Está bastante bagunçada a discussão brasileira sobre a Lei de Segurança Nacional (LSN).

Tem gente que a usa adoidado (o governo) e tem gente que a usa com um pouco mais de parcimônia (o STF).

Tem gente querendo derrubá-la inteira (o PSDB) e outros que só querem derrubar alguns artigos (um grupo de seis juristas renomados).

É possível imaginar o que virá daí?

Qualquer raciocínio precisa partir do fato de que o Supremo acionou a LSN mais de uma vez nos últimos tempos, para embasar o chamado “inquérito dos atos antidemocráticos” e para decretar a prisão do deputado bolsonarista Daniel Silveira.

Isso significa que o tribunal viu na LSN a ferramenta necessária para conter quem clama por intervenção militar, novo AI-5 e outros tipos de ação autoritária.

Como Jair Bolsonaro e seus apoiadores continuam fazendo ameaças de acionamento das Forças Armadas (“o meu Exército”, como diz o presidente) cada vez que ficam sem argumentos para justificar o desastre que é o governo, é improvável que o STF decida declarar a inconstitucionalidade da LSN em algum momento próximo.

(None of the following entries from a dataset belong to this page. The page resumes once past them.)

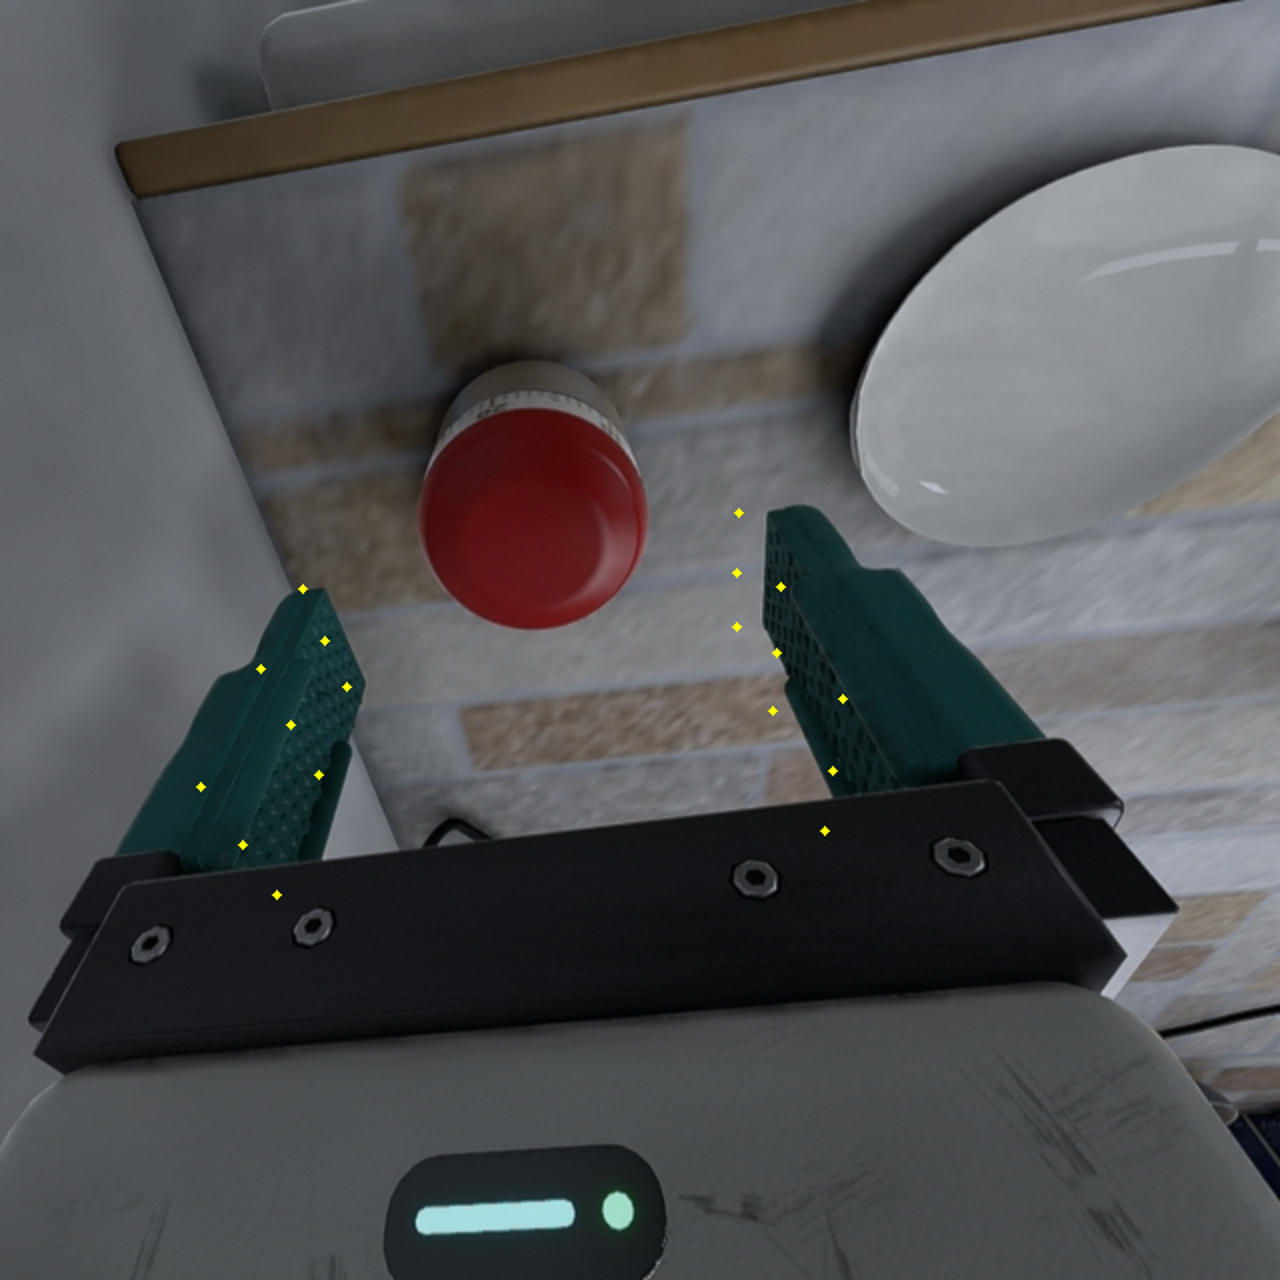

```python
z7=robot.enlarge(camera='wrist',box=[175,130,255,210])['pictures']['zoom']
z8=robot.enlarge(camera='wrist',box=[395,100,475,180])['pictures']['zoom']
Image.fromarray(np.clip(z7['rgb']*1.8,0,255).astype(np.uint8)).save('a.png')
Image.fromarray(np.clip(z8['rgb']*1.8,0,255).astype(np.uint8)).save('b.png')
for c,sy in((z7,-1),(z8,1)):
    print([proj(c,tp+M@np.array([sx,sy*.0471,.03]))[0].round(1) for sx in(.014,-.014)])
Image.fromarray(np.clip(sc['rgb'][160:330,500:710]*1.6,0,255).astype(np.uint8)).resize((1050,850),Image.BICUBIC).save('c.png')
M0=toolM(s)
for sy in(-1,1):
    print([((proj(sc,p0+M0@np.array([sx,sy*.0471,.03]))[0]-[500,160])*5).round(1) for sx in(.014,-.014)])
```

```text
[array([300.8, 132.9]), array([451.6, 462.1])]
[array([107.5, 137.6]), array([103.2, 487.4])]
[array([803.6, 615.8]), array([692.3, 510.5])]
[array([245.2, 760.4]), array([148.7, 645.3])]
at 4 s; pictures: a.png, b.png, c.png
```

Isso reduziria as defesas da democracia contra aqueles que não gostam dela.

Chamemos de paradoxo ou de justiça poética: o fato é que a lei editada em 1983 pelo general-presidente João Batista Figueiredo acabou se transformando em anteparo contra aqueles que sentem nostalgia pelos tempos da ditadura militar.

E a proposta de derrubar apenas alguns artigos da LSN, tem maiores chances de prosperar?

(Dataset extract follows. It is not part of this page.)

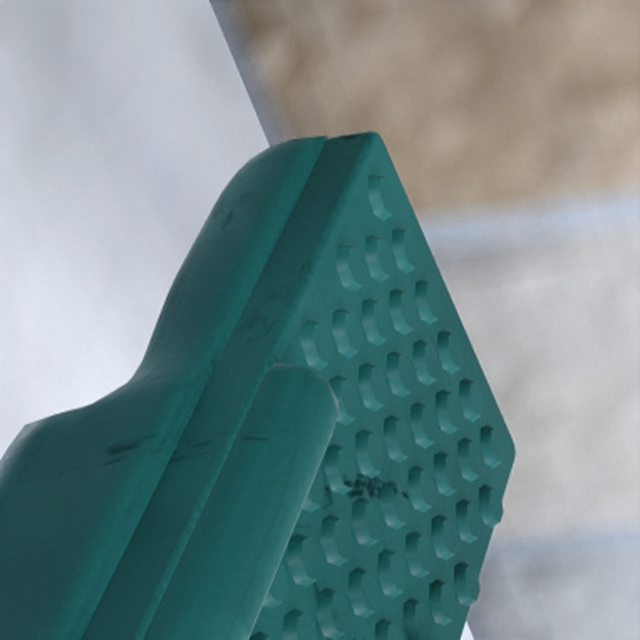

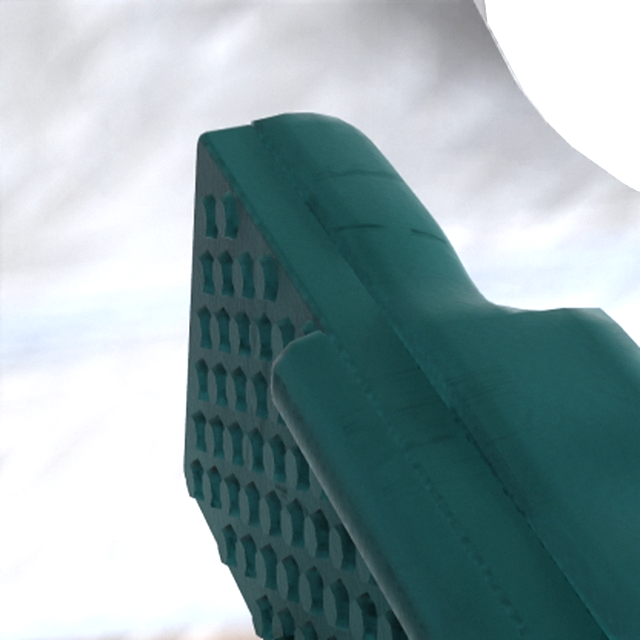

Essa intervenção cirúrgica mira o inciso primeiro do artigo 22 e o artigo 26 da lei.

O primeiro proíbe fazer em público a propaganda de processos violentos ou ilegais para alteração da ordem política ou social (a pena é de 1 a 4 anos de detenção).

O segundo proíbe caluniar ou difamar os presidentes dos Poderes, ferindo sua reputação (pena de 1 a 4 anos de reclusão).

Os juristas pedem que a tal “propaganda de processos para alterar a ordem pública” só seja punida quando trouxer perigo real às instituições democráticas. Isso protegeria a liberdade de expressão: não basta falar sobre golpe ou revolução, é preciso agir e incitar pessoas a concretizá-los.

Essa, na verdade, é uma interpretação do artigo 22 consagrada no STF. Já escrevi sobre isso neste espaço. Ao longo dos anos, o tribunal estabeleceu na jurisprudência que apenas

lesões reais ou potenciais à segurança nacional e à ordem política podem ser enquadradas na LSN. Neste momento, portanto, a tarefa seria tornar essa interpretação mais explícita.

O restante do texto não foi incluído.